Ohio University Students Embark For Germany
Editors, News directors: A photo of nine of the 10 Ohio University students
embarking for the University of Leipzig this week is available at:
www.ohiou.edu/news/pix/LEPZIGGROUP.JPG
Cutline information is available under "file information" in Photoshop. The
10th student, Rebecca Huffenberger, is not in the photo.
ATHENS, Ohio (March 15, 2000) -- Ten Ohio University students embark for Europe this week in a
first-of-its-kind venture that allows the students to spend spring quarter
studying at the University of Leipzig in the former East Germany.
Starting March 20, the inaugural class of undergraduates will participate in a
13-week program at the newly created Ohio-Leipzig European Center in Leipzig, a
city of 500,000 people about 100 miles south of Berlin.
"This is the first university center established in a foreign country by Ohio
University," said Director of Education Abroad Connie Perdreau. "It is different
from our other exchange programs because it is not centered in a single academic
department or college. It's open to all majors and fulfills general education
requirements."
Students are already applying for a fall quarter program at Leipzig, and
Perdreau said she expects the program to expand as more students learn about it.
Students completing the program earn 20 hours of credit. To be admitted to the
program, students must have at least a 2.25 grade-point average and have
completed German 111. Students spend their first three weeks in Leipzig in an
intensive German language training program that completes the course
requirements for German 112.
"We require it so you can survive," said Cara Pelinsky, study abroad adviser.
"We want students to become very involved in the German culture outside the
classroom."
Students also take a seminar on Europe since the fall of the Berlin Wall, an
introduction to European media, an introduction to European management and
various optional courses.
To enhance German language learning and understanding of culture, each student
lives with an Ohio University classmate and two students from the University of
Leipzig in four-person apartments.
Mark Puskar, a freshman political science major from Beavercreek, Ohio, said
the program will allow him to fulfill his goal of studying outside the United
States.
"I always thought I'd want to study abroad at some point during college and
this program sounded right for me," Puskar said. "I was interested in the fact
that the program was in the former East Germany, and Leipzig is one of Europe's
emerging major cities."
Although the program is attractive to German majors, Perdreau said it is
primarily aimed at freshmen or sophomores from a variety of disciplines who want
to experience life in a different culture.
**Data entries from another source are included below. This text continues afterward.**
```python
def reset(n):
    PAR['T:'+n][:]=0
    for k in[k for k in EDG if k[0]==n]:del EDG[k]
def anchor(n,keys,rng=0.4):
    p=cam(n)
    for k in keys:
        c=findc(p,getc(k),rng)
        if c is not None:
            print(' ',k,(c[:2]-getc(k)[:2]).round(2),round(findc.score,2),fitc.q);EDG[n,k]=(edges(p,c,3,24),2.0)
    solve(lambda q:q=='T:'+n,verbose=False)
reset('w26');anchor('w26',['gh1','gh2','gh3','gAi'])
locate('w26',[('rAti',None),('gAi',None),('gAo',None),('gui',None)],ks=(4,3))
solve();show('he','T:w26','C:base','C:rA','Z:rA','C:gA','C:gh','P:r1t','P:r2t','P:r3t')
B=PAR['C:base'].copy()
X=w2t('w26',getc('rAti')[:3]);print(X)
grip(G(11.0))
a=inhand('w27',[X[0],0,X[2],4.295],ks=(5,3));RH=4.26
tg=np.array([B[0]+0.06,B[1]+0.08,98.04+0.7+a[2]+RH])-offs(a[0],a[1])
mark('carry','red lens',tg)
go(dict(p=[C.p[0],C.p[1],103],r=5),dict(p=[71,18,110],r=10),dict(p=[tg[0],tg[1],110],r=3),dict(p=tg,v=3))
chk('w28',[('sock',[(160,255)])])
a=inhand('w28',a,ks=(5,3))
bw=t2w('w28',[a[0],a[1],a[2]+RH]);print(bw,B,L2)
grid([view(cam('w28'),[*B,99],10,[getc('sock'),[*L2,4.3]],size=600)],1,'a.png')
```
"It's not just for German students or straight-A students or rich students,"
Perdreau said. "It's for any student with a desire to try something new and
study abroad."
For Nathan Chamberlain, a sophomore from Wilmington, Ohio, the opportunity
will help him heed the advice of his parents.
"My parents have always encouraged me to seek out and experience new things,"
Chamberlain said. "It was just weeks before the OLEC program was announced that
my father reaffirmed his 'go explore the world' mentality to me. When the
opportunity arose for me to take part, I jumped at it."
The relationship between Ohio University and Leipzig dates to 1993, when the
U.S. Information Agency provided a grant to the Contemporary History Institute
to send professors to Leipzig to teach. At the same time, a grant from the
Freedom Forum funded journalism professors' teaching excursions to Leipzig, said
Professor of Journalism Robert Stewart, who coordinated the initial faculty
exchange programs that also brought Leipzig students to Ohio University.
"By the time we got around to the idea of a European center, we had
established a lot of trust," Stewart said. "This is a model for what Ohio
University would like to do in other countries."